Las modernas tecnologías de medición del color van más allá de la subjetiva mirada humana y nos permiten cuantificar objetivamente un arco iris de colores. Fuente de la imagen: Unsplash usuario Denise Chan
El color nos rodea en cada momento de nuestras vidas y afecta a nuestras emociones, comportamientos y creencias de formas grandes y pequeñas, conscientes e inconscientes. El color puede crear un estado de ánimo, advertirnos de un peligro, darnos información crítica e incluso alegrarnos. A pesar de la presencia universal del color, su descripción sigue siendo difícil, en parte debido a las variaciones en la percepción del color de una persona a otra y en parte debido a la falta de descriptores para cada uno de los millones de matices que percibe el ojo humano.

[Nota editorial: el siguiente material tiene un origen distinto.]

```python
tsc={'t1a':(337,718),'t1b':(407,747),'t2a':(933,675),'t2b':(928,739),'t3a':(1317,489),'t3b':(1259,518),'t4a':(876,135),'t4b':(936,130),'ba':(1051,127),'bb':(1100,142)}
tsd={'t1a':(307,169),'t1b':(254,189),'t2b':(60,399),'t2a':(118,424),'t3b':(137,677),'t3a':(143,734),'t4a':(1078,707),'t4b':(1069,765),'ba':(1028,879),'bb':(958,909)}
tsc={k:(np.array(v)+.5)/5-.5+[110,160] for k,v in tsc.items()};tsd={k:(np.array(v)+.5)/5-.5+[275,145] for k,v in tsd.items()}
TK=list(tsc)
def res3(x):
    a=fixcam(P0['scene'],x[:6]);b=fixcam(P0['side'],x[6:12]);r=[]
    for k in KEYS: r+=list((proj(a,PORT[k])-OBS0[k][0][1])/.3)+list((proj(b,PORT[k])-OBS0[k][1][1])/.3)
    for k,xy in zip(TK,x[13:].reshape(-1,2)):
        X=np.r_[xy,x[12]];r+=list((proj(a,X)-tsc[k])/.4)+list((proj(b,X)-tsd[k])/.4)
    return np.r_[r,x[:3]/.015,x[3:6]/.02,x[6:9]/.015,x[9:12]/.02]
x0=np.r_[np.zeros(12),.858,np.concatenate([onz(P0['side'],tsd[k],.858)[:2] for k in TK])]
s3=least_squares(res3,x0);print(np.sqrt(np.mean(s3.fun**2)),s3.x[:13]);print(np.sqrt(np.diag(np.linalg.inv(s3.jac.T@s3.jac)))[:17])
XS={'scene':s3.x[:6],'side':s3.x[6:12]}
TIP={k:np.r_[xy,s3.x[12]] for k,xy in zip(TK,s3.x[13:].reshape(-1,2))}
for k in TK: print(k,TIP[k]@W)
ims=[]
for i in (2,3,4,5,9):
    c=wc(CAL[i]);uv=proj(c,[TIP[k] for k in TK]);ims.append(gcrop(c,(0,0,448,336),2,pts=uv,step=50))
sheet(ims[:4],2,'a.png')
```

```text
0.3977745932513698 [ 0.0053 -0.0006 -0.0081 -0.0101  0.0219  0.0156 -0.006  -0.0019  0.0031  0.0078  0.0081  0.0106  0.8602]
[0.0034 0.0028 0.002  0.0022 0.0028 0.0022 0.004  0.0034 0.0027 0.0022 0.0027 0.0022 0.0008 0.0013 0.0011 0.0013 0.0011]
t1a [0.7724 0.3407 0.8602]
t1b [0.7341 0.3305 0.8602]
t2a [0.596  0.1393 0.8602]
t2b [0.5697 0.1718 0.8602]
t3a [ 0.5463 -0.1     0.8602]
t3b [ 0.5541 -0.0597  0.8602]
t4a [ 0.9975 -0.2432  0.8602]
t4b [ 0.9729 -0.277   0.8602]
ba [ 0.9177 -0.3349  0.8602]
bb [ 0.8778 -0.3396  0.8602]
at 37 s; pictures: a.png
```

La medición instrumental del color va más allá de los límites de la percepción y el vocabulario humanos y nos permite capturar información sobre el color como datos objetivos, creando un lenguaje común del color que resulta esencial para la comunicación dentro de las industrias de todo el mundo y entre ellas. Los dos tipos de instrumentos de medición del color más avanzados son los colorímetros y los espectrofotómetros, que utilizan tecnologías sofisticadas para cuantificar y definir el color con exactitud y precisión.
Aunque están estrechamente relacionados, estos instrumentos tienen cualidades únicas que pueden hacer que uno sea más adecuado que el otro para un tipo concreto de medición.1 Comprender las características de un colorímetro frente a un espectrofotómetro puede ayudarle a seleccionar la mejor herramienta para su aplicación.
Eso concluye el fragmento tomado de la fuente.